The police looked at each other significantly.

“My wife! Alice! Where are they? What has happened—Someone believe me! I swear—”

Unbelieving eyes staring down at him! Hand reaching to hold him! Raw electric light battering into his eyes! And at the back of his mind—the lovely face of Alicia and the pink, chubby hand of little Alice upraised to wave—

Something snapped in his head.

An ambulance took him away. But in it was one more interne than the usual pair, and the three of them were extra strong. And they took him, not to a regular hospital, but to a sanitarium—

“Nurse—”

The voice was hoarse, weak. Benson hardly realized it was his own. A girl in white turned from the window of the white-walled room. Benson saw that the window was barred.

“Yes?”

“What time is it?”

“Four thirty in the afternoon,” said the nurse, with a professional smile. Benson noted, though, that in her eyes was a look far, indeed, from smiling.

“Half past four! Then I’ve been out for eighteen or twenty hours!”

“You’ve been out for three weeks,” corrected the nurse. “You’ve had brain fever.”

“Three weeks—”

Benson struggled upright in the bed. “I’ve got to get out of here! I’ve got to look for—”

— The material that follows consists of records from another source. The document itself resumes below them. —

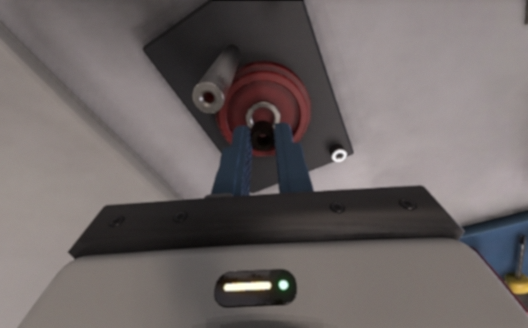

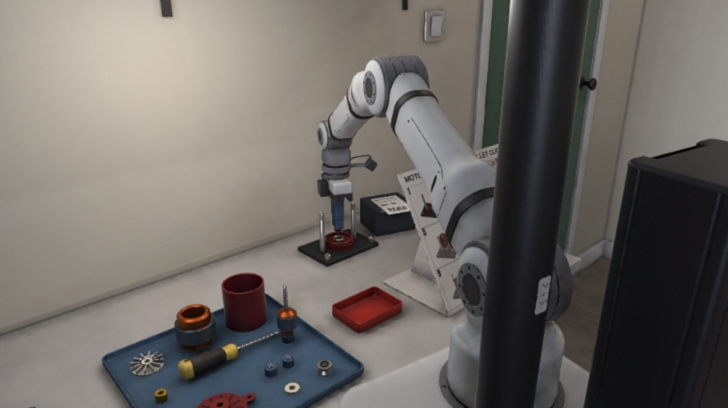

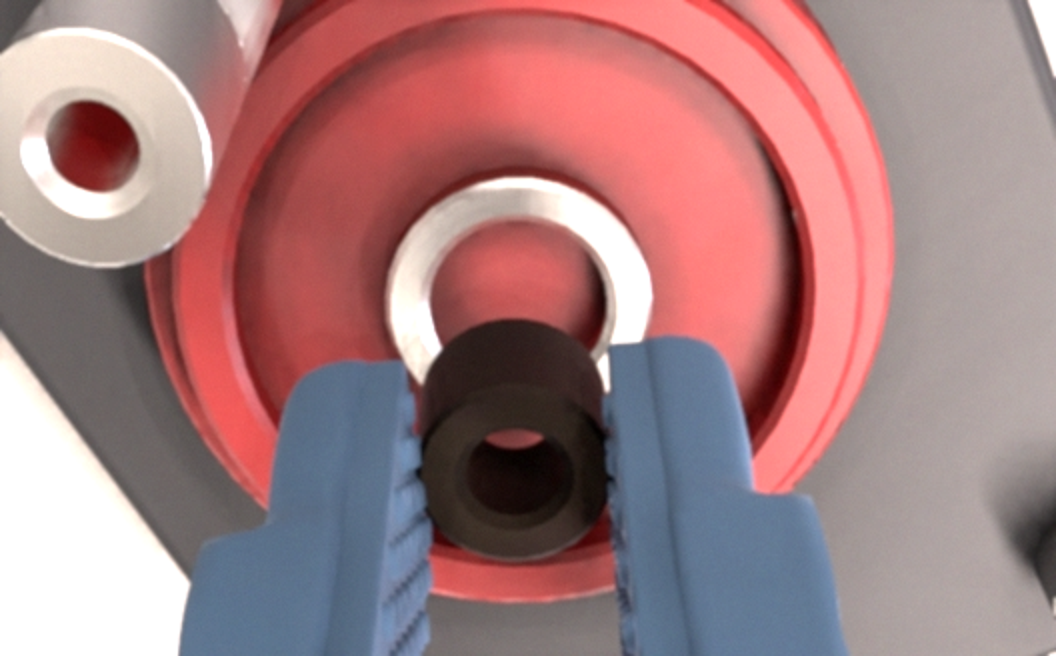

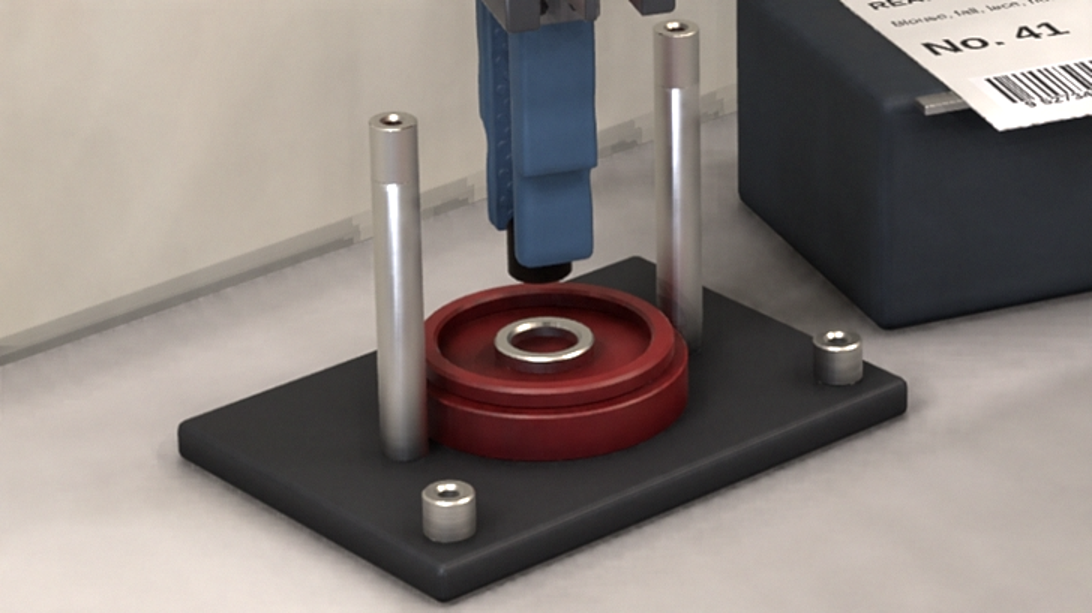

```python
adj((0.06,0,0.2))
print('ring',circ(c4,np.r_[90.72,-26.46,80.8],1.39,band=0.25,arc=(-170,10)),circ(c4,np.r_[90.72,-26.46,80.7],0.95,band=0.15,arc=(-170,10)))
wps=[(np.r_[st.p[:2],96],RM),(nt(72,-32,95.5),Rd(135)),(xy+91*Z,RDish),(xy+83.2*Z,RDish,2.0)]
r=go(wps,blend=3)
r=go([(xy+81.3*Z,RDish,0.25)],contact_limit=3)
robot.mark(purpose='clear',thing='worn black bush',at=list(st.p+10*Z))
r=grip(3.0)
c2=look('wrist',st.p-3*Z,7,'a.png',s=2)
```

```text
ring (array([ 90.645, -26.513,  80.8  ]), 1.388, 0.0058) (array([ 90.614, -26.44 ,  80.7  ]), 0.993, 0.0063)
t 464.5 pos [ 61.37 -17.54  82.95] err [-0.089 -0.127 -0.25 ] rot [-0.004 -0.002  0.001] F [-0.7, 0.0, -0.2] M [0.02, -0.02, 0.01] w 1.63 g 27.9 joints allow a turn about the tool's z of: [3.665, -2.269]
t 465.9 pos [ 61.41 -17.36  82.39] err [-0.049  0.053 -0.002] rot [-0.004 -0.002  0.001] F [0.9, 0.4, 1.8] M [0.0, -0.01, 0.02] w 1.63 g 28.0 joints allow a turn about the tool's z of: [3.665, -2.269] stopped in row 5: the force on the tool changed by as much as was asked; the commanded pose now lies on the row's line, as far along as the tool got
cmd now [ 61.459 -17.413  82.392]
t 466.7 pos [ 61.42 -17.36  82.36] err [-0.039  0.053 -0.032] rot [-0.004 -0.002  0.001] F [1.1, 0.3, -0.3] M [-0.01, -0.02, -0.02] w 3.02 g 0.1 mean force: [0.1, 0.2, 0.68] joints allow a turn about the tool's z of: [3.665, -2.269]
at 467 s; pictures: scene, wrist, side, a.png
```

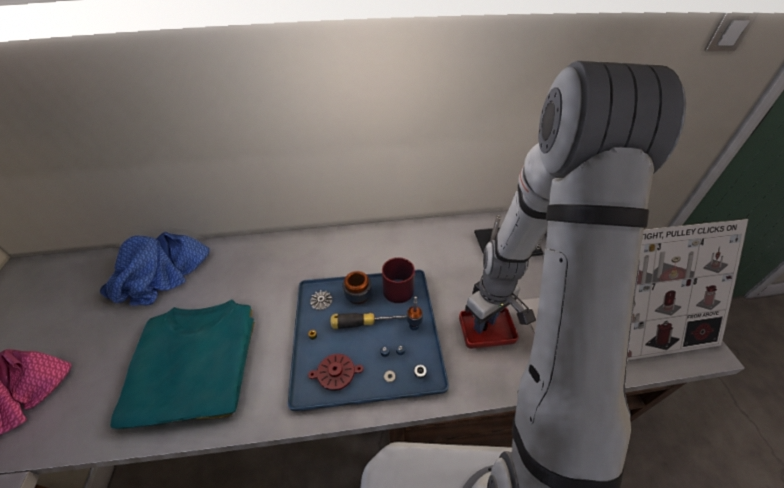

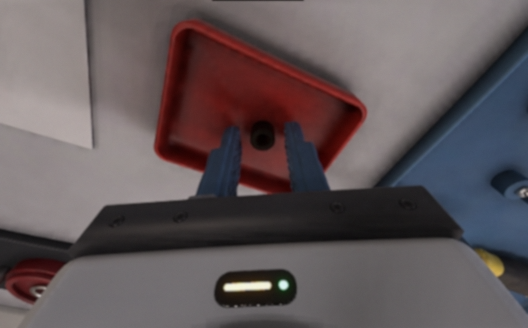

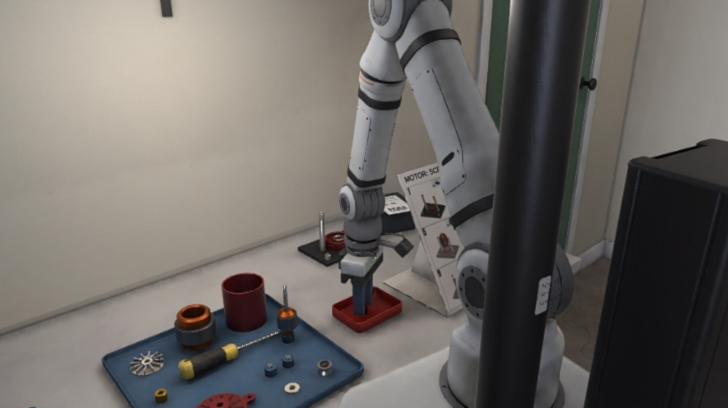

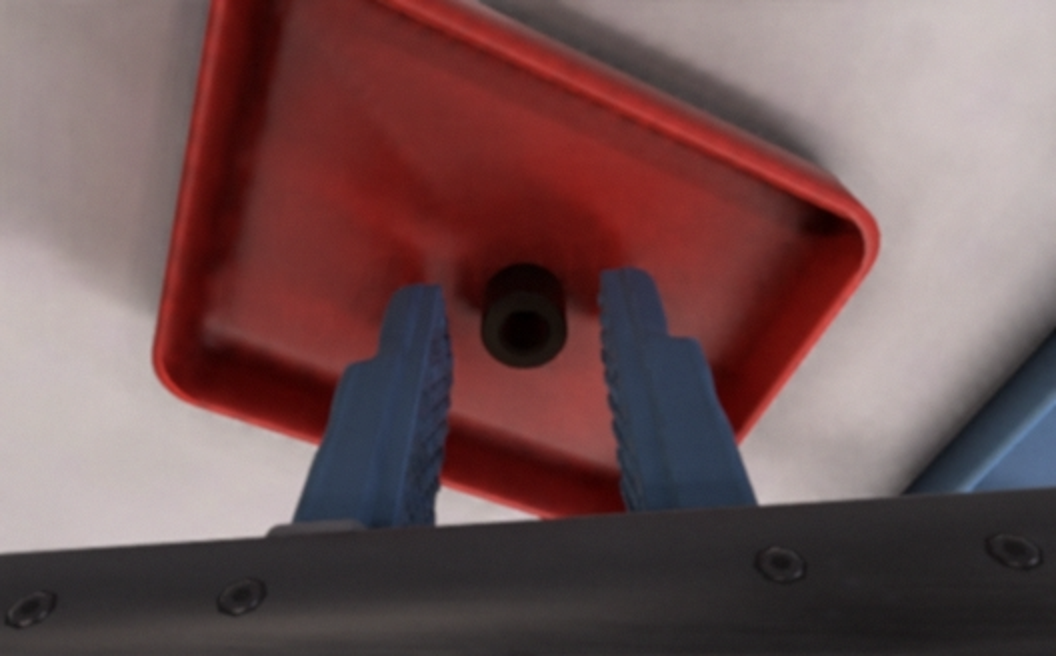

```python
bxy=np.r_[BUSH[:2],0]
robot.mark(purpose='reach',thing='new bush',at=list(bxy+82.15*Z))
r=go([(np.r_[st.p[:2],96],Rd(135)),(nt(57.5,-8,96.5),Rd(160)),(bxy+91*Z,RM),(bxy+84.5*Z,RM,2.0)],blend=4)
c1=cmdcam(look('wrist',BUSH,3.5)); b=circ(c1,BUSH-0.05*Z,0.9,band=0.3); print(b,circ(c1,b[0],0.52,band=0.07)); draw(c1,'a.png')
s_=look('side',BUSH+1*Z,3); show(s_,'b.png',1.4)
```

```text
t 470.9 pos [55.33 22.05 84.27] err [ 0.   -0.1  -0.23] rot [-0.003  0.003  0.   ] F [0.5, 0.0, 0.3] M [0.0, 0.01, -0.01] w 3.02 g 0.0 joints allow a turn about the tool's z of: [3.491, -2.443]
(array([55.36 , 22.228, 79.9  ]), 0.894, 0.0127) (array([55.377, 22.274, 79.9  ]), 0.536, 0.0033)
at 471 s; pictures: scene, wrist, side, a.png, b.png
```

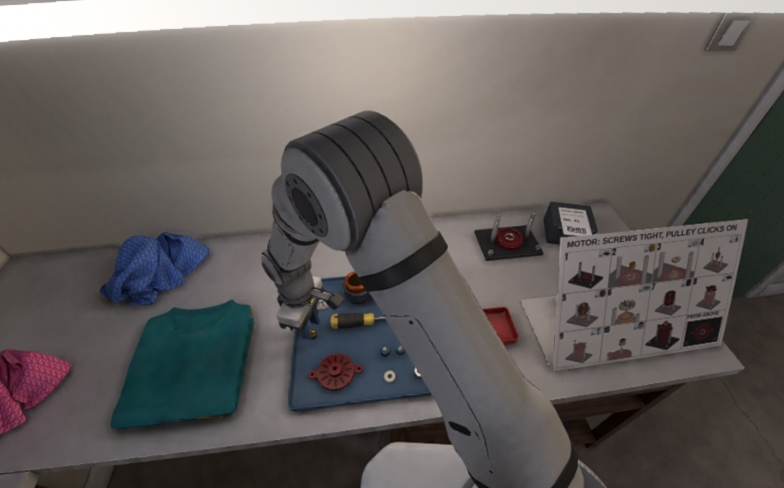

The nurse pushed him firmly back. And finally he let her. He was too weak to do much, and knew it. He was silent for a moment, watching her.

“Why do you look at me like that?” he said. There was in his tired brain a sort of merciful numbness for the moment. It made dreamy and impossible the tragedy that had sent him here. Wife and child vanished apparently into thin air? Nonsense! They’d come in the door at any moment.

“Why do I look at you like that?” repeated the nurse. She hesitated, then shrugged. “You’ll have to know eventually. You might as well know now. You’ve changed, since they carried you in here.”

She handed him a mirror. Benson looked into it—and saw somebody else, not himself.

This somebody else had snow-white hair instead of coal-black hair. This somebody had a face as white as linen, instead of a face bronzed by sun and tinted by flowing vitality. This somebody’s face, moreover, was as absolutely expressionlesss as a wax mask.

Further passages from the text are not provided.